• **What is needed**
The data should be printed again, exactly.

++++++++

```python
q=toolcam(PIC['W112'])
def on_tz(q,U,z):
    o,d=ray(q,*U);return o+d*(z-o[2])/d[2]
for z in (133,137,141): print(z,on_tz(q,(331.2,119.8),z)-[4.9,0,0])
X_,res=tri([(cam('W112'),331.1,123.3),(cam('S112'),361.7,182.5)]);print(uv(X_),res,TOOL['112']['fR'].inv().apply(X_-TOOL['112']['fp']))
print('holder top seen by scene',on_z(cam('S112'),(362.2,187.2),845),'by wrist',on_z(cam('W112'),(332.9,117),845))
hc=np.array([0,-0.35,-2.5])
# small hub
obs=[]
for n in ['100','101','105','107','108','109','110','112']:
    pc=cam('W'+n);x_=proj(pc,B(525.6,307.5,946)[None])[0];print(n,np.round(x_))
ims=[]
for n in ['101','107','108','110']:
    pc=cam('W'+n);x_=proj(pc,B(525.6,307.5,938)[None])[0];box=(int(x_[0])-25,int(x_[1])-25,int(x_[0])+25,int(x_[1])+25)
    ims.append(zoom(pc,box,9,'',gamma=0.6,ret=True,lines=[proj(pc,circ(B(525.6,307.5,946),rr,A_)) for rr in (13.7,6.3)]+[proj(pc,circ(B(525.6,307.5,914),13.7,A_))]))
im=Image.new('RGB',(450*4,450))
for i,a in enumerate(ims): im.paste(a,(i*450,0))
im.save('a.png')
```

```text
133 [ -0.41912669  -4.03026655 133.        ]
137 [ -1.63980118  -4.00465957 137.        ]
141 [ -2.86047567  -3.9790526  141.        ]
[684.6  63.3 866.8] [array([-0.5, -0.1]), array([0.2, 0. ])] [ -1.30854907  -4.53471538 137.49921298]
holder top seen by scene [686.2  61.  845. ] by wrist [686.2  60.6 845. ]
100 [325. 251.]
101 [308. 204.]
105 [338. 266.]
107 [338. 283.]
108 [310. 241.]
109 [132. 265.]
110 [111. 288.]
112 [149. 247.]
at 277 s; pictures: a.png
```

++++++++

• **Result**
```python
q=toolcam(PIC['W112'])
def on_tz(q,U,z):
    o,d=ray(q,*U);return o+d*(z-o[2])/d[2]
for z in (133,137,141): print(z,on_tz(q,(331.2,119.8),z)-[4.9,0,0])
X_,res=tri([(cam('W112'),331.1,123.3),(cam('S112'),361.7,182.5)]);print(uv(X_),res,TOOL['112']['fR'].inv().apply(X_-TOOL['112']['fp']))
print('holder top seen by scene',on_z(cam('S112'),(362.2,187.2),845),'by wrist',on_z(cam('W112'),(332.9,117),845))
hc=np.array([0,-0.35,-2.5])
# small hub
obs=[]
for n in ['100','101','105','107','108','109','110','112']:
    pc=cam('W'+n);x_=proj(pc,B(525.6,307.5,946)[None])[0];print(n,np.round(x_))
ims=[]
for n in ['101','107','108','110']:
    pc=cam('W'+n);x_=proj(pc,B(525.6,307.5,938)[None])[0];box=(int(x_[0])-25,int(x_[1])-25,int(x_[0])+25,int(x_[1])+25)
    ims.append(zoom(pc,box,9,'',gamma=0.6,ret=True,lines=[proj(pc,circ(B(525.6,307.5,946),rr,A_)) for rr in (13.7,6.3)]+[proj(pc,circ(B(525.6,307.5,914),13.7,A_))]))
im=Image.new('RGB',(450*4,450))
for i,a in enumerate(ims): im.paste(a,(i*450,0))
im.save('a.png')
```

```text
133 [ -0.41912669  -4.03026655 133.        ]
137 [ -1.63980118  -4.00465957 137.        ]
141 [ -2.86047567  -3.9790526  141.        ]
[684.6  63.3 866.8] [array([-0.5, -0.1]), array([0.2, 0. ])] [ -1.30854907  -4.53471538 137.49921298]
holder top seen by scene [686.2  61.  845. ] by wrist [686.2  60.6 845. ]
100 [325. 251.]
101 [308. 204.]
105 [338. 266.]
107 [338. 283.]
108 [310. 241.]
109 [132. 265.]
110 [111. 288.]
112 [149. 247.]
at 277 s; pictures: a.png
```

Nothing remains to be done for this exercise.